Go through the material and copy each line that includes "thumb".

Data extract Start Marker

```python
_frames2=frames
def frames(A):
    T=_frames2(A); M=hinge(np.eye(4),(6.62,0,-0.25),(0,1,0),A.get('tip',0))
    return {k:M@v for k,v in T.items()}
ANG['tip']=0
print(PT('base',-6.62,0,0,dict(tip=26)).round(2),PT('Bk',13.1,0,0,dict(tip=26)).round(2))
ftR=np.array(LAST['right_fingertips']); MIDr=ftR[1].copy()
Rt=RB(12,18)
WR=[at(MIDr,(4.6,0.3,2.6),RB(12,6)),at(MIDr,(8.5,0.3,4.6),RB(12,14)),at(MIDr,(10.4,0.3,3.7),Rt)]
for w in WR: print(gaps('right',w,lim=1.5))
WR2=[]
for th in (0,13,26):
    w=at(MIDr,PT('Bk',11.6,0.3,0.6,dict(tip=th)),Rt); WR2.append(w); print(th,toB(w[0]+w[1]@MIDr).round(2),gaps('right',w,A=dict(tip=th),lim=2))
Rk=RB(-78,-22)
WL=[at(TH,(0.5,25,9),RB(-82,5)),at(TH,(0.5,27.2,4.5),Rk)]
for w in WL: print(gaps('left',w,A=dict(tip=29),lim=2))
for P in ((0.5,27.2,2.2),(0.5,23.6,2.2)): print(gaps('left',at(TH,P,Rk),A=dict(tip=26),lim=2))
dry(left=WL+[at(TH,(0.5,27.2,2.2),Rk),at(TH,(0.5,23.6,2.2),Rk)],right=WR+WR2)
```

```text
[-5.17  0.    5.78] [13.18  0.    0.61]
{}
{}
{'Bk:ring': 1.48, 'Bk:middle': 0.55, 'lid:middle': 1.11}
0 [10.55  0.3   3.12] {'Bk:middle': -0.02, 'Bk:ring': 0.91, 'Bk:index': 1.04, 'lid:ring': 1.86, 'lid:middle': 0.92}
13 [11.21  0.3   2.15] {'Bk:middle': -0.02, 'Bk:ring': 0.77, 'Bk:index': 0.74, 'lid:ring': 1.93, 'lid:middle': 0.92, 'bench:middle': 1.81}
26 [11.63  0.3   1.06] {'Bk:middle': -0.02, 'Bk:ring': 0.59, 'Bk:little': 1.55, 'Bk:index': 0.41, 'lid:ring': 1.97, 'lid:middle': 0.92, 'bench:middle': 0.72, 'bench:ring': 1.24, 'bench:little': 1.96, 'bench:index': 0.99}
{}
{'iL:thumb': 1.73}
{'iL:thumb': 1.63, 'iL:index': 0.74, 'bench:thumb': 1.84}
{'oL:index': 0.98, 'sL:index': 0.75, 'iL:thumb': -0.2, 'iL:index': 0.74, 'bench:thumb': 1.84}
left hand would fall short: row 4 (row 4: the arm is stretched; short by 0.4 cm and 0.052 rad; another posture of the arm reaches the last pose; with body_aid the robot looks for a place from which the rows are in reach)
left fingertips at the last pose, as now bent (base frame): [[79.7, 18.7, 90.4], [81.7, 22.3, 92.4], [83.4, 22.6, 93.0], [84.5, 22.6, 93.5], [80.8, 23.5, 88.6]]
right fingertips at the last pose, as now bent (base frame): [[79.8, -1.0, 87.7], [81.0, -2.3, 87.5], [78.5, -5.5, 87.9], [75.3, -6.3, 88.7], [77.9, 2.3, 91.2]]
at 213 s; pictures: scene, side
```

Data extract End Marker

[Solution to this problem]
{'iL:thumb': 1.73}
{'iL:thumb': 1.63, 'iL:index': 0.74, 'bench:thumb': 1.84}
{'oL:index': 0.98, 'sL:index': 0.75, 'iL:thumb': -0.2, 'iL:index': 0.74, 'bench:thumb': 1.84}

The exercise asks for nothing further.